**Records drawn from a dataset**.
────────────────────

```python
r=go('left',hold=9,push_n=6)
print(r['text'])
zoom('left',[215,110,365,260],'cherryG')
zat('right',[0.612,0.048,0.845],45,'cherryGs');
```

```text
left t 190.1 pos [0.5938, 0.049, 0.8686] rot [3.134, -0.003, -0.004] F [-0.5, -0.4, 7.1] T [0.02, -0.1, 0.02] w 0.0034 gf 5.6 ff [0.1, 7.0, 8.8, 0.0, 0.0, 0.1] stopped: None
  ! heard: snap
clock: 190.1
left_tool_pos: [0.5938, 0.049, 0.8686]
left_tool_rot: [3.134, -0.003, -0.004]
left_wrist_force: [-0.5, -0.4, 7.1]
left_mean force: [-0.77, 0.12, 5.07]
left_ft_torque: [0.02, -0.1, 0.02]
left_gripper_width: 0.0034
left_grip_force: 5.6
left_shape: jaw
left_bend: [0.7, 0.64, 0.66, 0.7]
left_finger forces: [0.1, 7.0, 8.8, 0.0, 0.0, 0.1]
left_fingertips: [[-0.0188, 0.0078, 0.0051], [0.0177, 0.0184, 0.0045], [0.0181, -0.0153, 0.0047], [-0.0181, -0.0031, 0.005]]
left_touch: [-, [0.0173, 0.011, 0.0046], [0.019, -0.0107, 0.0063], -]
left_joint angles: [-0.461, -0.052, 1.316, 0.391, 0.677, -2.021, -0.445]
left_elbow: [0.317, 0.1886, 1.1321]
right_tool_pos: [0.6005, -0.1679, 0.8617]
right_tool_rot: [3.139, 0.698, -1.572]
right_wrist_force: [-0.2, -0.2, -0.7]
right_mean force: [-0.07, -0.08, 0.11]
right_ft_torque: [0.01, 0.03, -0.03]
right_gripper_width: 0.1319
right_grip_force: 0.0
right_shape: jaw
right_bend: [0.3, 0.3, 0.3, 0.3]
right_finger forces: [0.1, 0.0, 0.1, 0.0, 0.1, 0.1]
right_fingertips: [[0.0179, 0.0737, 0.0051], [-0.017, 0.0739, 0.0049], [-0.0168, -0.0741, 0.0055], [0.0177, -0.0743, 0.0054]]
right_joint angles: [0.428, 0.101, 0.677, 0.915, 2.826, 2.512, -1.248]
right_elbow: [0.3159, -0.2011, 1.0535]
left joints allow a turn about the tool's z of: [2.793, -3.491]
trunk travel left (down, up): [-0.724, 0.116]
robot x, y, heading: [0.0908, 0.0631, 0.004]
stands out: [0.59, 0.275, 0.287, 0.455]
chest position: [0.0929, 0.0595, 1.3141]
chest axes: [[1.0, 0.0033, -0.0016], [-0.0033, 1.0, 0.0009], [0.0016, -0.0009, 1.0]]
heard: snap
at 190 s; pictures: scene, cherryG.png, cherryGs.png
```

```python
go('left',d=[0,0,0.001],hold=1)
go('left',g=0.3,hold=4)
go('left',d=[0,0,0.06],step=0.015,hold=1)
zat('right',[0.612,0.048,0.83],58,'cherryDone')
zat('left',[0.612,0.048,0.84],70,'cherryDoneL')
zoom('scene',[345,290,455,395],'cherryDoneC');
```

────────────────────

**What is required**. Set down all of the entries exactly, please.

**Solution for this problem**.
```python
r=go('left',hold=9,push_n=6)
print(r['text'])
zoom('left',[215,110,365,260],'cherryG')
zat('right',[0.612,0.048,0.845],45,'cherryGs');
```

```text
left t 190.1 pos [0.5938, 0.049, 0.8686] rot [3.134, -0.003, -0.004] F [-0.5, -0.4, 7.1] T [0.02, -0.1, 0.02] w 0.0034 gf 5.6 ff [0.1, 7.0, 8.8, 0.0, 0.0, 0.1] stopped: None
  ! heard: snap
clock: 190.1
left_tool_pos: [0.5938, 0.049, 0.8686]
left_tool_rot: [3.134, -0.003, -0.004]
left_wrist_force: [-0.5, -0.4, 7.1]
left_mean force: [-0.77, 0.12, 5.07]
left_ft_torque: [0.02, -0.1, 0.02]
left_gripper_width: 0.0034
left_grip_force: 5.6
left_shape: jaw
left_bend: [0.7, 0.64, 0.66, 0.7]
left_finger forces: [0.1, 7.0, 8.8, 0.0, 0.0, 0.1]
left_fingertips: [[-0.0188, 0.0078, 0.0051], [0.0177, 0.0184, 0.0045], [0.0181, -0.0153, 0.0047], [-0.0181, -0.0031, 0.005]]
left_touch: [-, [0.0173, 0.011, 0.0046], [0.019, -0.0107, 0.0063], -]
left_joint angles: [-0.461, -0.052, 1.316, 0.391, 0.677, -2.021, -0.445]
left_elbow: [0.317, 0.1886, 1.1321]
right_tool_pos: [0.6005, -0.1679, 0.8617]
right_tool_rot: [3.139, 0.698, -1.572]
right_wrist_force: [-0.2, -0.2, -0.7]
right_mean force: [-0.07, -0.08, 0.11]
right_ft_torque: [0.01, 0.03, -0.03]
right_gripper_width: 0.1319
right_grip_force: 0.0
right_shape: jaw
right_bend: [0.3, 0.3, 0.3, 0.3]
right_finger forces: [0.1, 0.0, 0.1, 0.0, 0.1, 0.1]
right_fingertips: [[0.0179, 0.0737, 0.0051], [-0.017, 0.0739, 0.0049], [-0.0168, -0.0741, 0.0055], [0.0177, -0.0743, 0.0054]]
right_joint angles: [0.428, 0.101, 0.677, 0.915, 2.826, 2.512, -1.248]
right_elbow: [0.3159, -0.2011, 1.0535]
left joints allow a turn about the tool's z of: [2.793, -3.491]
trunk travel left (down, up): [-0.724, 0.116]
robot x, y, heading: [0.0908, 0.0631, 0.004]
stands out: [0.59, 0.275, 0.287, 0.455]
chest position: [0.0929, 0.0595, 1.3141]
chest axes: [[1.0, 0.0033, -0.0016], [-0.0033, 1.0, 0.0009], [0.0016, -0.0009, 1.0]]
heard: snap
at 190 s; pictures: scene, cherryG.png, cherryGs.png
```

```python
go('left',d=[0,0,0.001],hold=1)
go('left',g=0.3,hold=4)
go('left',d=[0,0,0.06],step=0.015,hold=1)
zat('right',[0.612,0.048,0.83],58,'cherryDone')
zat('left',[0.612,0.048,0.84],70,'cherryDoneL')
zoom('scene',[345,290,455,395],'cherryDoneC');
```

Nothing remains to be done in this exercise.